Мыш загремел крышкой чайника, чтобы мы не глядели на Мишу Малинина.
— Где же мое молоко? И чтоб не из носика, как Атаману, а из красивой чашечки, — крикнула Пушинка.
Я взял меч, выбежал из дворца, срезал колечко у березы, сделал ковшик. А меч выбросил… И без меча я могу победить всех разбойников. Мыш налил в ковшик молока. И мы преподнесли Пушинке ее утреннее молоко, пахнущее деревом и летом.
— Хочу ледяную горку, — сказала Пушинка.
— Как? Летом? — удивился я.
— Да, нарисуй, и мы будем с нее скатываться.
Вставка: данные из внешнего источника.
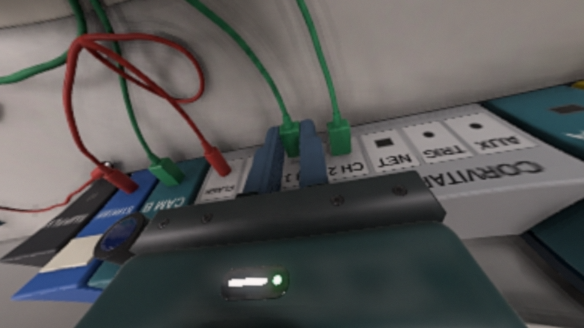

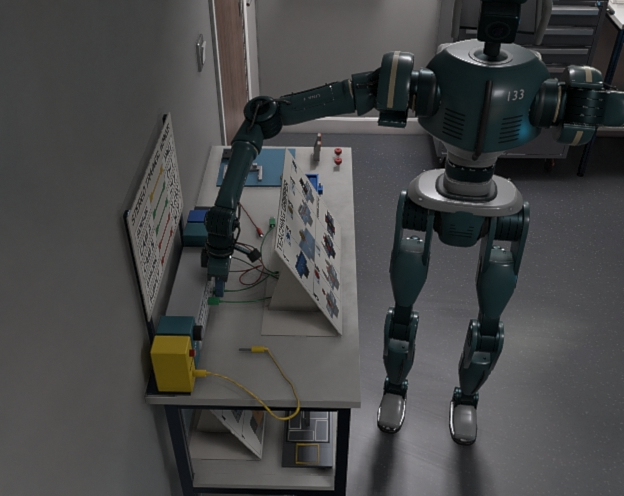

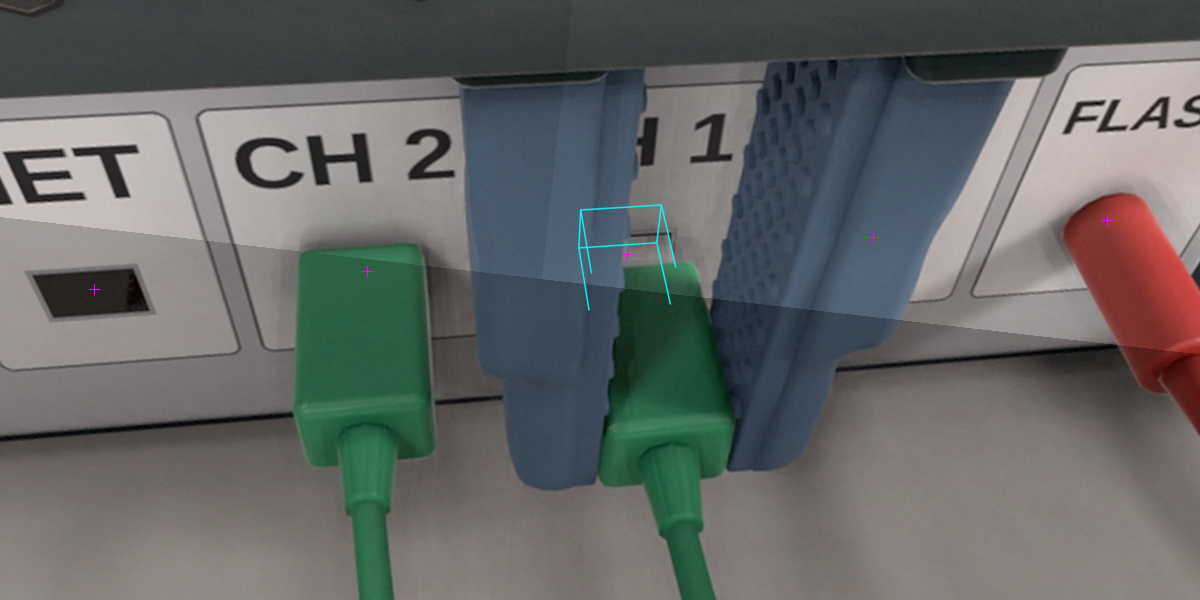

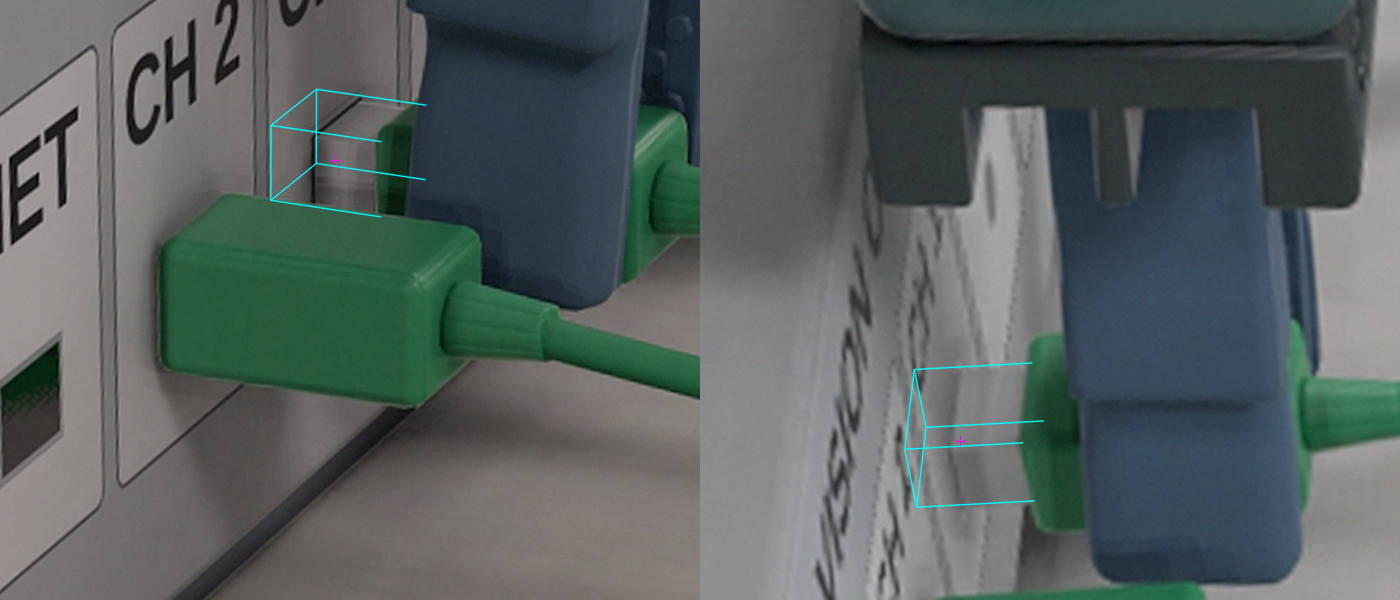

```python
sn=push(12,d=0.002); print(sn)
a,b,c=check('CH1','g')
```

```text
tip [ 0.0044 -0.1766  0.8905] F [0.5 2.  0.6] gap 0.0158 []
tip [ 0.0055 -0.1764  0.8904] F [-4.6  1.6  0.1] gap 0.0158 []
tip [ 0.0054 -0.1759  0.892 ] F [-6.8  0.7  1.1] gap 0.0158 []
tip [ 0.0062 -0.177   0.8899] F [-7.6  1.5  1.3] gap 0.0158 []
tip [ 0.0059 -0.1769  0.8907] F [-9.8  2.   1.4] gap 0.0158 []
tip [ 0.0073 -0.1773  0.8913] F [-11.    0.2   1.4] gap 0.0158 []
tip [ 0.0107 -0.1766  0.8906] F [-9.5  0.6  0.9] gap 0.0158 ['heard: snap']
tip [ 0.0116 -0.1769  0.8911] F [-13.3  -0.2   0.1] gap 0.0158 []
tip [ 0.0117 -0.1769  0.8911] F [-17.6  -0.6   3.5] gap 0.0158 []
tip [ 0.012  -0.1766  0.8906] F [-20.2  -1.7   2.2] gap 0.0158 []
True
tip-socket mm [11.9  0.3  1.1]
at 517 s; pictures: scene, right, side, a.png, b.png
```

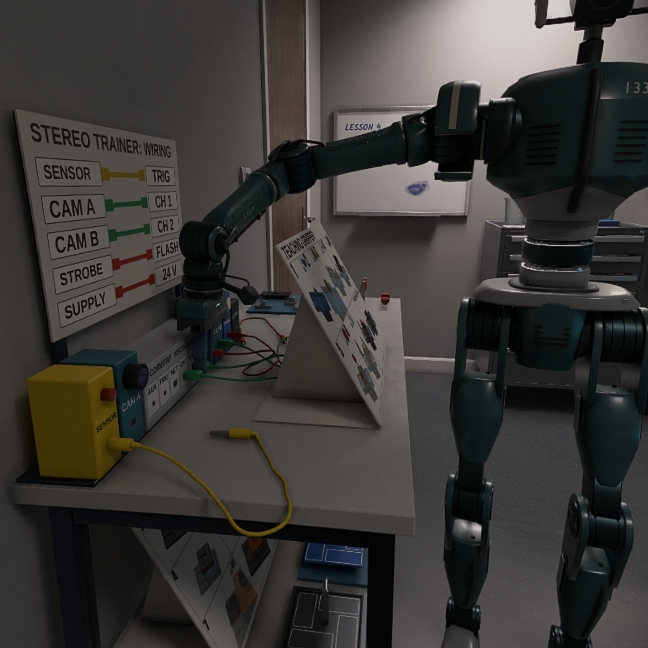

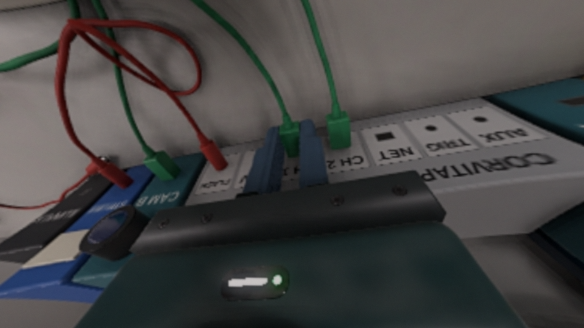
Что мне оставалось делать — я нарисовал. А потом она потребовала совсем несуразное: чтоб поезд ездил по морю, а пароход летал по небу — и все это делал я, своей рукой.
— Пойми, так не бывает, — сказал я. — У меня и карандаши кончаются.
— Вот как: ты пожалел для меня свои карандаши?! Тогда я улетаю от вас на луг, к моим сестрам.
И она чуть подпрыгнула и полетела.
Глава 7
— Что ты наделал? — сказал Миша Малинин. — Она может совсем улететь.
Пушинка поднималась все выше и выше.
— Бежим за ней! — крикнул я.
Ветер гнал Пушинку. Мы бежали, но вскоре потеряли ее из виду. Грустный, я сел на пень. Миша Малинин сказал:
— Мне не так нравилась Пушинка — очень капризная. Ну что, я пойду.
— И мне пора, — сказал Мыш. — Мои дети остались без молока.
— Прощайте, — сказал я.
— Я тебе погремлю крышкой чайника, — сказал Мыш.
Я слышал, как Мыш стучал крышкой чайника. Скоро и этот стук я перестал слышать. Сначала он был тише, тише, потом совсем не слышен. Я поднялся и пошел. Не знаю, сколько я шел, — целый год, а, может, минут пять-десять. Я вышел на золотистый луг, весь заросший одуванчиками. Я сразу увидел, как в голубом небе закружилась Пушинка.
— Ты та, которая ночевала в заколдованном дворце? — спросил я.
— Нет, я ночевала здесь, а теперь улетаю.
— А где моя Пушинка?
— Спроси у них.
Я посмотрел в тот момент, когда ветер уносил в небо сто, тысячу пушинок.
— Грустно без нее, — услышал я.
Внизу стоял голубоглазый Мыш с чайником.
— Что ж ты не пошел к своим детям?
— Мама их накормит. Я не хочу тебя оставлять одного.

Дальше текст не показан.